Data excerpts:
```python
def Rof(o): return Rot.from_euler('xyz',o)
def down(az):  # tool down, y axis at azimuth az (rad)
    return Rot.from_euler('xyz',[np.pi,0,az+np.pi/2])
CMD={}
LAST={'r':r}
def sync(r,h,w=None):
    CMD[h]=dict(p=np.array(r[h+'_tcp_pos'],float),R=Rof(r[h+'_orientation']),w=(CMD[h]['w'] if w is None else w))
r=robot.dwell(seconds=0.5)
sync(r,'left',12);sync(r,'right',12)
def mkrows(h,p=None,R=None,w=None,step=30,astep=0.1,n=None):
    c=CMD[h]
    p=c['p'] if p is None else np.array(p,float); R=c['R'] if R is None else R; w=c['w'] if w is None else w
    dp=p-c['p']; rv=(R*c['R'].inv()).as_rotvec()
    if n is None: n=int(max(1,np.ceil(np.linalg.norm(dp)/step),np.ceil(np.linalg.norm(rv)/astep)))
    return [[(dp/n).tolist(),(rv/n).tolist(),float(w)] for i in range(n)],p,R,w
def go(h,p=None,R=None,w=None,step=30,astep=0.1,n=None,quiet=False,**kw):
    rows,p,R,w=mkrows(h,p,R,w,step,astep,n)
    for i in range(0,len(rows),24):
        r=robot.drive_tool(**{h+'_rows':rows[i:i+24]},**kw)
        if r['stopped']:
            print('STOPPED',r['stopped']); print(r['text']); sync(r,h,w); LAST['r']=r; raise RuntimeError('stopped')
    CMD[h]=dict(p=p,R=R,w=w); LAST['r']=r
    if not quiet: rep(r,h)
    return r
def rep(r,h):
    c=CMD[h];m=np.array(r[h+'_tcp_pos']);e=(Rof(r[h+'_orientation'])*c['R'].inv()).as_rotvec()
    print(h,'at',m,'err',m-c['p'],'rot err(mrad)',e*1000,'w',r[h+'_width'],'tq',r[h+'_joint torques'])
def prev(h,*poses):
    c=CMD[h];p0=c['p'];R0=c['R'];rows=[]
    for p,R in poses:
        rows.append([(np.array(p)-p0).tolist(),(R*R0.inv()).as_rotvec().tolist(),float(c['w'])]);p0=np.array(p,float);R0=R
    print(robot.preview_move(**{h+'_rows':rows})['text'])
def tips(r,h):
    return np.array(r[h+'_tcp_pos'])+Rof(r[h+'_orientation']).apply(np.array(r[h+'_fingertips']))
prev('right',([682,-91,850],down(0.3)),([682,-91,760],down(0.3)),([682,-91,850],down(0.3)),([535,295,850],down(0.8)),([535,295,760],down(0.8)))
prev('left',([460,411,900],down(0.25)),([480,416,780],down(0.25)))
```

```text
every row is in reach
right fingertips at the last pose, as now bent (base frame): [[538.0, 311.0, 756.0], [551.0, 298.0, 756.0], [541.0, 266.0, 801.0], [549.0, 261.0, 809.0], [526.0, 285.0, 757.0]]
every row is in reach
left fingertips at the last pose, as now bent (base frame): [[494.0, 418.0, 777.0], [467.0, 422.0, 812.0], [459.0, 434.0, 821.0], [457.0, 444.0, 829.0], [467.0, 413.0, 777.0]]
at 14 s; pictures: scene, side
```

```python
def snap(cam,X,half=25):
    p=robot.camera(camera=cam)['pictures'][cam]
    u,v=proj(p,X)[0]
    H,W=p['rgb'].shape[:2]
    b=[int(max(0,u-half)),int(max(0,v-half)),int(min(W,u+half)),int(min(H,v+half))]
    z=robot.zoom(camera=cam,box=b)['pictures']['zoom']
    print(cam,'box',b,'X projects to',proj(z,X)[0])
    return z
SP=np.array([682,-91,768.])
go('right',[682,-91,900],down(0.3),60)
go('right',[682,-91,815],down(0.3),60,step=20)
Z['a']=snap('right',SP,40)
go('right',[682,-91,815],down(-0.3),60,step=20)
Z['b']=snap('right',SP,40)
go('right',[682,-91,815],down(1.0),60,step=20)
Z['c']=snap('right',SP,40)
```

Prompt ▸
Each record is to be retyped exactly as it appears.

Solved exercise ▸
```python
def Rof(o): return Rot.from_euler('xyz',o)
def down(az):  # tool down, y axis at azimuth az (rad)
    return Rot.from_euler('xyz',[np.pi,0,az+np.pi/2])
CMD={}
LAST={'r':r}
def sync(r,h,w=None):
    CMD[h]=dict(p=np.array(r[h+'_tcp_pos'],float),R=Rof(r[h+'_orientation']),w=(CMD[h]['w'] if w is None else w))
r=robot.dwell(seconds=0.5)
sync(r,'left',12);sync(r,'right',12)
def mkrows(h,p=None,R=None,w=None,step=30,astep=0.1,n=None):
    c=CMD[h]
    p=c['p'] if p is None else np.array(p,float); R=c['R'] if R is None else R; w=c['w'] if w is None else w
    dp=p-c['p']; rv=(R*c['R'].inv()).as_rotvec()
    if n is None: n=int(max(1,np.ceil(np.linalg.norm(dp)/step),np.ceil(np.linalg.norm(rv)/astep)))
    return [[(dp/n).tolist(),(rv/n).tolist(),float(w)] for i in range(n)],p,R,w
def go(h,p=None,R=None,w=None,step=30,astep=0.1,n=None,quiet=False,**kw):
    rows,p,R,w=mkrows(h,p,R,w,step,astep,n)
    for i in range(0,len(rows),24):
        r=robot.drive_tool(**{h+'_rows':rows[i:i+24]},**kw)
        if r['stopped']:
            print('STOPPED',r['stopped']); print(r['text']); sync(r,h,w); LAST['r']=r; raise RuntimeError('stopped')
    CMD[h]=dict(p=p,R=R,w=w); LAST['r']=r
    if not quiet: rep(r,h)
    return r
def rep(r,h):
    c=CMD[h];m=np.array(r[h+'_tcp_pos']);e=(Rof(r[h+'_orientation'])*c['R'].inv()).as_rotvec()
    print(h,'at',m,'err',m-c['p'],'rot err(mrad)',e*1000,'w',r[h+'_width'],'tq',r[h+'_joint torques'])
def prev(h,*poses):
    c=CMD[h];p0=c['p'];R0=c['R'];rows=[]
    for p,R in poses:
        rows.append([(np.array(p)-p0).tolist(),(R*R0.inv()).as_rotvec().tolist(),float(c['w'])]);p0=np.array(p,float);R0=R
    print(robot.preview_move(**{h+'_rows':rows})['text'])
def tips(r,h):
    return np.array(r[h+'_tcp_pos'])+Rof(r[h+'_orientation']).apply(np.array(r[h+'_fingertips']))
prev('right',([682,-91,850],down(0.3)),([682,-91,760],down(0.3)),([682,-91,850],down(0.3)),([535,295,850],down(0.8)),([535,295,760],down(0.8)))
prev('left',([460,411,900],down(0.25)),([480,416,780],down(0.25)))
```

```text
every row is in reach
right fingertips at the last pose, as now bent (base frame): [[538.0, 311.0, 756.0], [551.0, 298.0, 756.0], [541.0, 266.0, 801.0], [549.0, 261.0, 809.0], [526.0, 285.0, 757.0]]
every row is in reach
left fingertips at the last pose, as now bent (base frame): [[494.0, 418.0, 777.0], [467.0, 422.0, 812.0], [459.0, 434.0, 821.0], [457.0, 444.0, 829.0], [467.0, 413.0, 777.0]]
at 14 s; pictures: scene, side
```

```python
def snap(cam,X,half=25):
    p=robot.camera(camera=cam)['pictures'][cam]
    u,v=proj(p,X)[0]
    H,W=p['rgb'].shape[:2]
    b=[int(max(0,u-half)),int(max(0,v-half)),int(min(W,u+half)),int(min(H,v+half))]
    z=robot.zoom(camera=cam,box=b)['pictures']['zoom']
    print(cam,'box',b,'X projects to',proj(z,X)[0])
    return z
SP=np.array([682,-91,768.])
go('right',[682,-91,900],down(0.3),60)
go('right',[682,-91,815],down(0.3),60,step=20)
Z['a']=snap('right',SP,40)
go('right',[682,-91,815],down(-0.3),60,step=20)
Z['b']=snap('right',SP,40)
go('right',[682,-91,815],down(1.0),60,step=20)
Z['c']=snap('right',SP,40)
```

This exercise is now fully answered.